If the annexation election is not successful in the existing district, then it is completely unsuccessful. If it is successful in the existing district but not successful in the overall territory to be annexed, portions of that territory which comprise independent voting precincts contiguous to the district where the election was positive can still be annexed. The other precincts where it was unsuccessful will remain outside the district. If the annexation election is not successful, no part of the territory involved may be the subject of another annexation election for one year.

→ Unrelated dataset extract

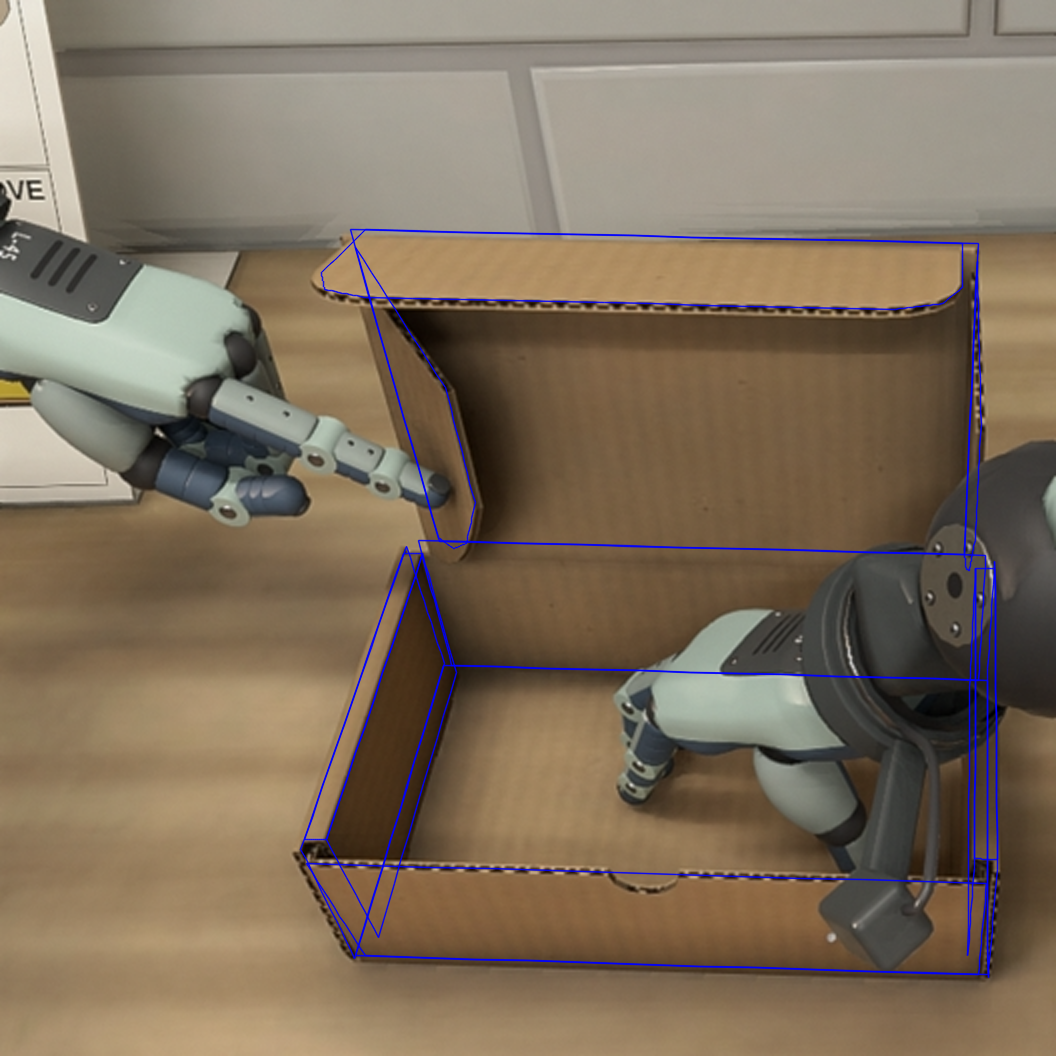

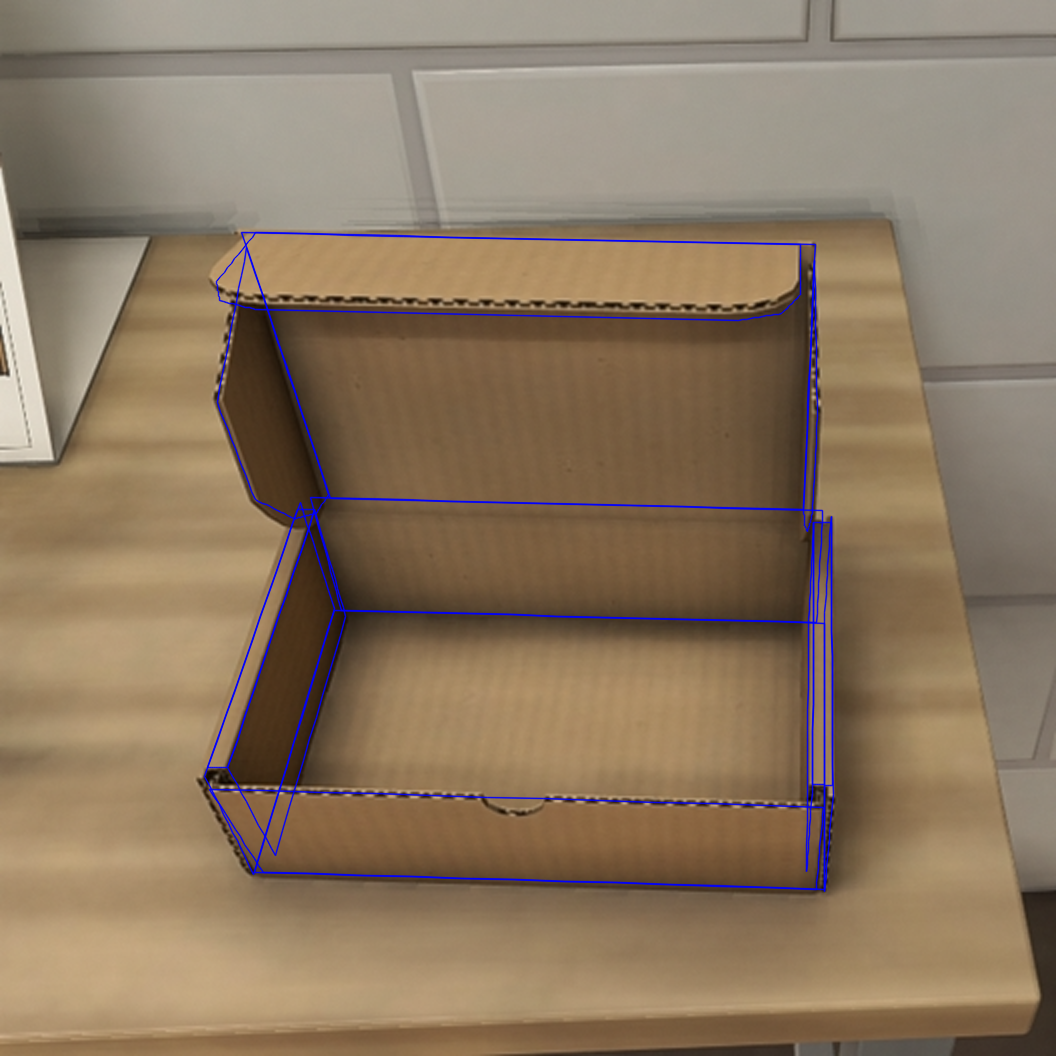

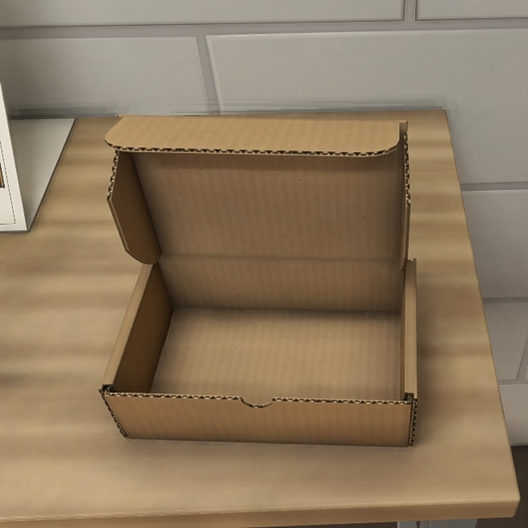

Municipalities, counties, and townships that have a public tax supported library may also become part of a library district through annexation. The question of annexing must be submitted to the voters at a general or special election and must receive approval by a majority of those voting on the proposition.

Conclusion

Any discussion of district library annexations would be incomplete without a comment regarding the library board’s power under 75 ILCS 16/30-55.65. That section states that library board powers include the power: “The Board may undertake programs to encourage the addition to the district of adjacent areas without local tax supported library service and may spend funds for this purpose.”

Such a provision is unique in local governmental law in that other types of governmental units are not given the power to expend public funds for the purpose of “encouraging the addition to” or their expansion through annexation. Typically, legal opinions agree that it is inappropriate, if not illegal, to expend public funds in any effort to “encourage” the expansion of governmental boundaries unless a statute so provides. Expenditures of public funds generally are limited to educational or informational dissemination, but not advocacy of expansion.

Because of the quoted section of the Public Library District Act and specific authorization by the legislature for expenditure of public funds to “encourage the addition,” library districts are given dramatically wider latitude in that regard.

Two cautions are applicable. First, no freewheeling spending for encouraging or advocating a “yes” vote on expansion would be appreciated by library taxpayers. Second, “Project PLUS” regulations, which covered those expansion programs, specifically stated that: “Publicity is a very important component of Project PLUS efforts and an appropriate use of LSCA Title I funds. However, it must be very clear in the application that public funds (local, state, and federal) will not be used to directly encourage a ‘yes’ vote on the establishment or annexation referendum. Public funds may be used to disseminate factual information.”

Regional demonstration grants, which were also supported by LSCA Title I funds, similarly prohibited use of public funds “to encourage a ‘yes’ vote.”